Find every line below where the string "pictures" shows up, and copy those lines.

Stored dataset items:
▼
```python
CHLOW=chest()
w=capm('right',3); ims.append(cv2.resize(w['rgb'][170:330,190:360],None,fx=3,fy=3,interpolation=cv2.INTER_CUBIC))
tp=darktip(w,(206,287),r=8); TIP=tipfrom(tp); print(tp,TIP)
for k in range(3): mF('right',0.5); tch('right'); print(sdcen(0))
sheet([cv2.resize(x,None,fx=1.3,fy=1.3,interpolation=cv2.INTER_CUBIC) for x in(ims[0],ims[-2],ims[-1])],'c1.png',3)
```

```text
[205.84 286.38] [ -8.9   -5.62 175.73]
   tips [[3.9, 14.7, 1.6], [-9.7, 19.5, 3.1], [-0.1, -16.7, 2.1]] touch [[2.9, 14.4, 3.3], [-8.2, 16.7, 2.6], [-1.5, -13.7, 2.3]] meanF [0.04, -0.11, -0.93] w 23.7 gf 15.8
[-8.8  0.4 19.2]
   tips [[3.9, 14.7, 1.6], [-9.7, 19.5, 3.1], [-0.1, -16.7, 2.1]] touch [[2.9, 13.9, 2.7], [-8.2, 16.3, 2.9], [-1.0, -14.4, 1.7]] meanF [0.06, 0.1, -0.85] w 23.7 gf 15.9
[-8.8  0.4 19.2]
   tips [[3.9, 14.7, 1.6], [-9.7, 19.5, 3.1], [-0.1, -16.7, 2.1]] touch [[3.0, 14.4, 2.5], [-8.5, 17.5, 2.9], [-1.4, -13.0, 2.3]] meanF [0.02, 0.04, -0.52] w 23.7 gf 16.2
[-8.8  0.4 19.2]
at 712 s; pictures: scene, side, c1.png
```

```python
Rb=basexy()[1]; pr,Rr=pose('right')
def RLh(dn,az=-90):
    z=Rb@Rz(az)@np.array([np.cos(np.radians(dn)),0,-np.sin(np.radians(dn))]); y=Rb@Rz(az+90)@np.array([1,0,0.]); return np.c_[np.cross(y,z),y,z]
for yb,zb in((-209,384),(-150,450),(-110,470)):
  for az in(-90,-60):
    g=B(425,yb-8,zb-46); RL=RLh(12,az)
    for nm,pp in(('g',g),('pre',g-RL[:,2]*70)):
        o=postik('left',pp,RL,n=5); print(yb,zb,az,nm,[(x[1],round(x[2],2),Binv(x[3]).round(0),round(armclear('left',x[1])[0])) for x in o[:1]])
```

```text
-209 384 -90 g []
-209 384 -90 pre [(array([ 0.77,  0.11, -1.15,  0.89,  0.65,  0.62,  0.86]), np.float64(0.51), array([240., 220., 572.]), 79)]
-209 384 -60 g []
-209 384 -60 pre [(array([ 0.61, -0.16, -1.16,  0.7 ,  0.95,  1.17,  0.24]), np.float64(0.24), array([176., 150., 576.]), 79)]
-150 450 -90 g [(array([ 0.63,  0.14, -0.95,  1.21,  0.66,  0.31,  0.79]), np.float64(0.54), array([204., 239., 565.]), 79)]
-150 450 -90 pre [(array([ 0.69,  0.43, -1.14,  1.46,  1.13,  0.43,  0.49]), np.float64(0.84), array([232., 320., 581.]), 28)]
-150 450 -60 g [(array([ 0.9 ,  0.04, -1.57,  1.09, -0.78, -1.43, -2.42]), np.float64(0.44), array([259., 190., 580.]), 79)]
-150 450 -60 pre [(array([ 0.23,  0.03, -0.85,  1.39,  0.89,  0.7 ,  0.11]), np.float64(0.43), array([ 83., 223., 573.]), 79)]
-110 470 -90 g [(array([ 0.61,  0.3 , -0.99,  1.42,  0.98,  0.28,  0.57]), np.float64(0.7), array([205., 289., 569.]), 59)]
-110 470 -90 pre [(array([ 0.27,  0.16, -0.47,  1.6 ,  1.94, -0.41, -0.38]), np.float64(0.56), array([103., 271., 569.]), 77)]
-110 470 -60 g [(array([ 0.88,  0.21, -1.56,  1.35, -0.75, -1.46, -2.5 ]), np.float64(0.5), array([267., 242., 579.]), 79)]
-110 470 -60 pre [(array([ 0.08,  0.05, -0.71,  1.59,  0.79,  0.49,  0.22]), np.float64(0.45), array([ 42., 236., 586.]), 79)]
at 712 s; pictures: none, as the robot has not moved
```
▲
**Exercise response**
at 712 s; pictures: scene, side, c1.png
at 712 s; pictures: none, as the robot has not moved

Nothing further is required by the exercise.